How do you find the maximum, minimum and inflection points and concavity for the function f(x)=6x^6+12x+6?

Jun 20, 2016

Relative minimum at $x = {\left(- \frac{1}{3}\right)}^{\frac{1}{5}}$.
Always concave up and no inflection points.

Explanation:

$f ' \left(x\right) = 36 {x}^{5} + 12$
$f ' ' \left(x\right) = 180$

To find relative maxima, set $f ' \left(x\right) = 0$.
So, $36 {x}^{5} + 12 = 0$
$\therefore$ ${x}^{5} = - \frac{1}{3}$
$\therefore x = {\left(- \frac{1}{3}\right)}^{\frac{1}{5}}$

Now, use the sign test to determine the relative maximum and minimum of the function.
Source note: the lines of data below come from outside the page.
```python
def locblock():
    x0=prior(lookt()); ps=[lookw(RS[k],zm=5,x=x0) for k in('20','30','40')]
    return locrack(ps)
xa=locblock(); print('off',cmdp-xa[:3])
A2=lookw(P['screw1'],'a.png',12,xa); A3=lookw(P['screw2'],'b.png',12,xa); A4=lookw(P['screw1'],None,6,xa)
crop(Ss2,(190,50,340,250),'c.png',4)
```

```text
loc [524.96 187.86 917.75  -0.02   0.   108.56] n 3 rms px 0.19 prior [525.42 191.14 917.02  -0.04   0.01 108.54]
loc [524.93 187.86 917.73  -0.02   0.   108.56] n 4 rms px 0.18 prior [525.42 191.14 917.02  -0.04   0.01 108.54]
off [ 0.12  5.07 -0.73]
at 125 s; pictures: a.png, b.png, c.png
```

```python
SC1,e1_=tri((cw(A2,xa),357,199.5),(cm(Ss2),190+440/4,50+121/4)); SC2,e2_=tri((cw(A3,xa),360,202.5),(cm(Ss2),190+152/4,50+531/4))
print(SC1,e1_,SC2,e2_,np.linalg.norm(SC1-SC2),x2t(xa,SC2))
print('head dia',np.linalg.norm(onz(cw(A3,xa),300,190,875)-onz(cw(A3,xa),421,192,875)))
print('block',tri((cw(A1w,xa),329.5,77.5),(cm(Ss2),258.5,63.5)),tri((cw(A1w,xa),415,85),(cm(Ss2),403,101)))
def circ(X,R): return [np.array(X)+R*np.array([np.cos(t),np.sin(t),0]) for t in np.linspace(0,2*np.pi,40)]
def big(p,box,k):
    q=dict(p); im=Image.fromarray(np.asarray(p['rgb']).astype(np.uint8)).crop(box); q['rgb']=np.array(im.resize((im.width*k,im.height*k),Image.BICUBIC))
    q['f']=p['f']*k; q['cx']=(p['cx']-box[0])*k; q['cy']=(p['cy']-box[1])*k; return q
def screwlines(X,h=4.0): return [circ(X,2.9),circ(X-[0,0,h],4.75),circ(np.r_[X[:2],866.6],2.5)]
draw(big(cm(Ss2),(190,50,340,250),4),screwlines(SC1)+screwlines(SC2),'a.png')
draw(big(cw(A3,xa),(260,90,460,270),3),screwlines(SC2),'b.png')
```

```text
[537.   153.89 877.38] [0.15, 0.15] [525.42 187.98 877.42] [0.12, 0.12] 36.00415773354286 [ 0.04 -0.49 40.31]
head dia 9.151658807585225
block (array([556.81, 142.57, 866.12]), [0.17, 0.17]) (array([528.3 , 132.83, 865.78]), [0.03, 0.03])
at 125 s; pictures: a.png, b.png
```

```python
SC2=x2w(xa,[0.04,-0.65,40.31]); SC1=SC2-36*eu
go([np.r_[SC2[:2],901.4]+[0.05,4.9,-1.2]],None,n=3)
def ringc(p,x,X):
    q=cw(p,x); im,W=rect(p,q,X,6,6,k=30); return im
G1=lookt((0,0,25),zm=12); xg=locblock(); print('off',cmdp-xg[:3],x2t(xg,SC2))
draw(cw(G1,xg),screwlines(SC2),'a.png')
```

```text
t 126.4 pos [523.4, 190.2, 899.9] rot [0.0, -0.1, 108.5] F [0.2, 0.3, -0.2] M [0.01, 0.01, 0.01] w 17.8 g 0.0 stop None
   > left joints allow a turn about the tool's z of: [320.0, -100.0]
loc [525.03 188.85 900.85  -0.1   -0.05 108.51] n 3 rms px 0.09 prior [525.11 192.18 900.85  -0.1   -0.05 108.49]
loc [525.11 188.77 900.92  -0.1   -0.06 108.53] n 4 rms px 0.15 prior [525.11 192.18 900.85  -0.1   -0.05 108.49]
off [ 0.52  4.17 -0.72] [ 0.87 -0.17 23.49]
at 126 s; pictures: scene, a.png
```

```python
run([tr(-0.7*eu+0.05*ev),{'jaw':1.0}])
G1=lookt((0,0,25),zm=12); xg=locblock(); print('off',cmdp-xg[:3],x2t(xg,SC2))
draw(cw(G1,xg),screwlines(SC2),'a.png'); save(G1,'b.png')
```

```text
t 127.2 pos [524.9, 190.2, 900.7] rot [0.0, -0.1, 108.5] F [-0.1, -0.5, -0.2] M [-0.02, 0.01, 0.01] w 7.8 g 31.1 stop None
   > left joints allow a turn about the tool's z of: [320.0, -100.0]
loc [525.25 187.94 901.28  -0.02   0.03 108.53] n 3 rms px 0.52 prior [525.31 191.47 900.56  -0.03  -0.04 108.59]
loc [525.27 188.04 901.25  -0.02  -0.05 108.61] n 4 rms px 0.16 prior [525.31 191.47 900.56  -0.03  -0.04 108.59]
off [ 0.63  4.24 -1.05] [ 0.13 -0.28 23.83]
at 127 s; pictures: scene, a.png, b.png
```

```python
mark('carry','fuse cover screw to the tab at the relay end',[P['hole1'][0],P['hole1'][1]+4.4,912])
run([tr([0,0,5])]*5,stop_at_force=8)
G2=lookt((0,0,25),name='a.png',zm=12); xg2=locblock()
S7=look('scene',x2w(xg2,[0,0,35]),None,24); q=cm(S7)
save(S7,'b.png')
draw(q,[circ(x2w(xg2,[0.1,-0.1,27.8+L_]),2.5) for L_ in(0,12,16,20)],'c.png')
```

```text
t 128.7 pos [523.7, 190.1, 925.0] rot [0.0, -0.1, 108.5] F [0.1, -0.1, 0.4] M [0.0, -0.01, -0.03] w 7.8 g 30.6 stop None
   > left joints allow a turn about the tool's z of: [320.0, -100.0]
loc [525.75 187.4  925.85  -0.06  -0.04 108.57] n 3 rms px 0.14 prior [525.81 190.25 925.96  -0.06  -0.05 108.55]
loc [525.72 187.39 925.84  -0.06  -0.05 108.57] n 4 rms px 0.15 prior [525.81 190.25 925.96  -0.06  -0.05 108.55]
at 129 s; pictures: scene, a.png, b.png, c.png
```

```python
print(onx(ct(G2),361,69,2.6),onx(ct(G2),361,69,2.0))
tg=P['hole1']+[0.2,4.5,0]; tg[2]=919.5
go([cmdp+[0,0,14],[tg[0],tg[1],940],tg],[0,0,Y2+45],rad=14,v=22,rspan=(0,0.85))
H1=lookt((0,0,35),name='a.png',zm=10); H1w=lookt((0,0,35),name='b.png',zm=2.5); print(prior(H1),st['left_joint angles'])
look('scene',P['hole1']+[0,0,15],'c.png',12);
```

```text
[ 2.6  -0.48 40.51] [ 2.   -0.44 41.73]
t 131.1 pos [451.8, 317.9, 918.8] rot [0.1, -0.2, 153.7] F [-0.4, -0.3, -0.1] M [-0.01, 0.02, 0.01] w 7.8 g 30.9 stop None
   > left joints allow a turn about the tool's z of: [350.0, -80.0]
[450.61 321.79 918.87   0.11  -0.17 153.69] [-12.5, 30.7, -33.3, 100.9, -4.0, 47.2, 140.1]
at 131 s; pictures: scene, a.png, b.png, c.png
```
For - infinity$< x < {\left(- \frac{1}{3}\right)}^{\frac{1}{5}}$, the function is decreasing.
For ${\left(- \frac{1}{3}\right)}^{\frac{1}{5}} < x <$ infinity, the function is increasing.
Therefore, the function has relative minimum at $x = {\left(- \frac{1}{3}\right)}^{\frac{1}{5}}$

Regarding concavity of the function, since the second derivative is always positive, we can determine that the function is always concave up and has no inflection points.